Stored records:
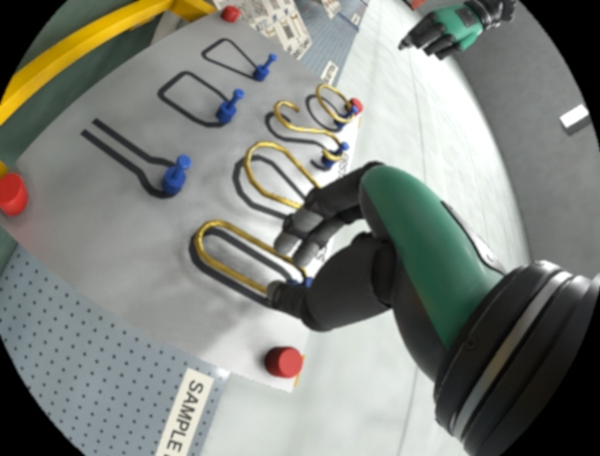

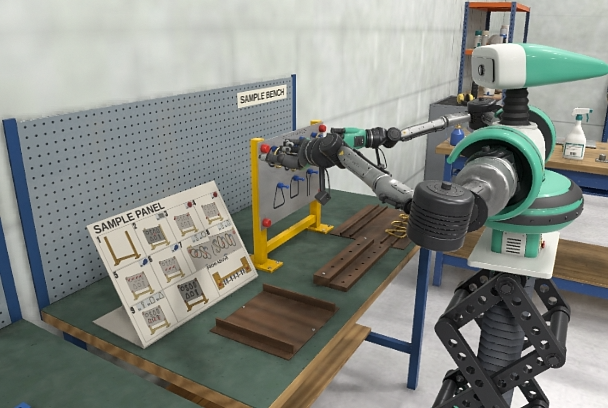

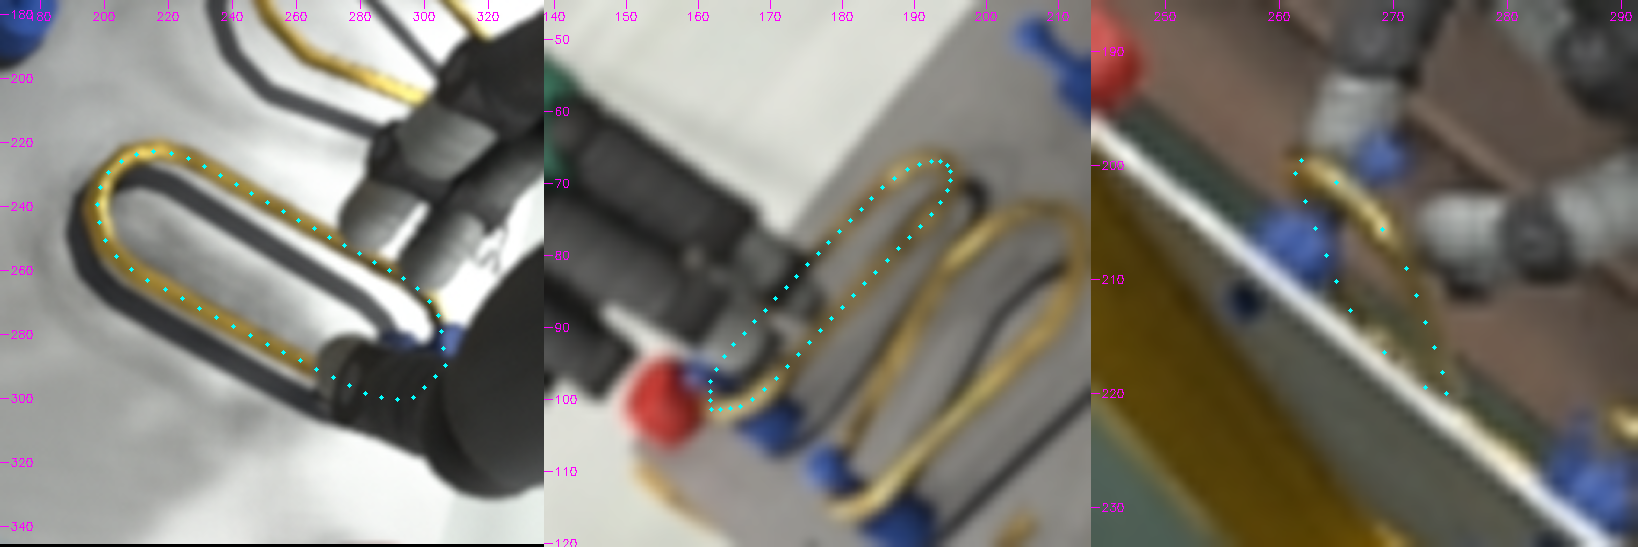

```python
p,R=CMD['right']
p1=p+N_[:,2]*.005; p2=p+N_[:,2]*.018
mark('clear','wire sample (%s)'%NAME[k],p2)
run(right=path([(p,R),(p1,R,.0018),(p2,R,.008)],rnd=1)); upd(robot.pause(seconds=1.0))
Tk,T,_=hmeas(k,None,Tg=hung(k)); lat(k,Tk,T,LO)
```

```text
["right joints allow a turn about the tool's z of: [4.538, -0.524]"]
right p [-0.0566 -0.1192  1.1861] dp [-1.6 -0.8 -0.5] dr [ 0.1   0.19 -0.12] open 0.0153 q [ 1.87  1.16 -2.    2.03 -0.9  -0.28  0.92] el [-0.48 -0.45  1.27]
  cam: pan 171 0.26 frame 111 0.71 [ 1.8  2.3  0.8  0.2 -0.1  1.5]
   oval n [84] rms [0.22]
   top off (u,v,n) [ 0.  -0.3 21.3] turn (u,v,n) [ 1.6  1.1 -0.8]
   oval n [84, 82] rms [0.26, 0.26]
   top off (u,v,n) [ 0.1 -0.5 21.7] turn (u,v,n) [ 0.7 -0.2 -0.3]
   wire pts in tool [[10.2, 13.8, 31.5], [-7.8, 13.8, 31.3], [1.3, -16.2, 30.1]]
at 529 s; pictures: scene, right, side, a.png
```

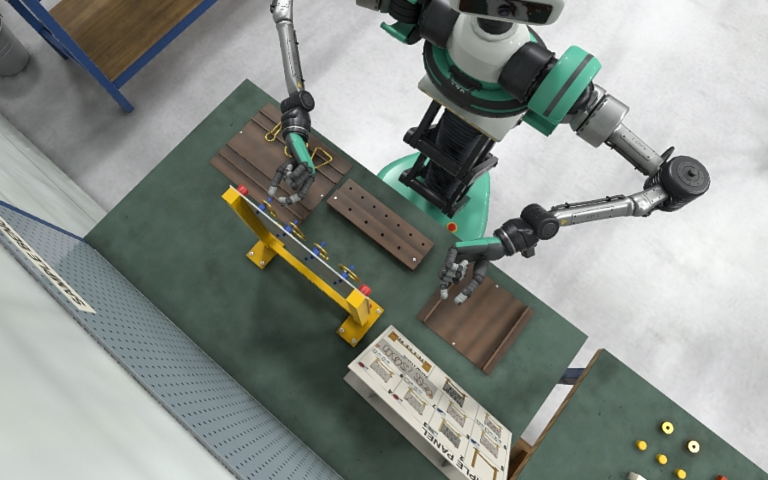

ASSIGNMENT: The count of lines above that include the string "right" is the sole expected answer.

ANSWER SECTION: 5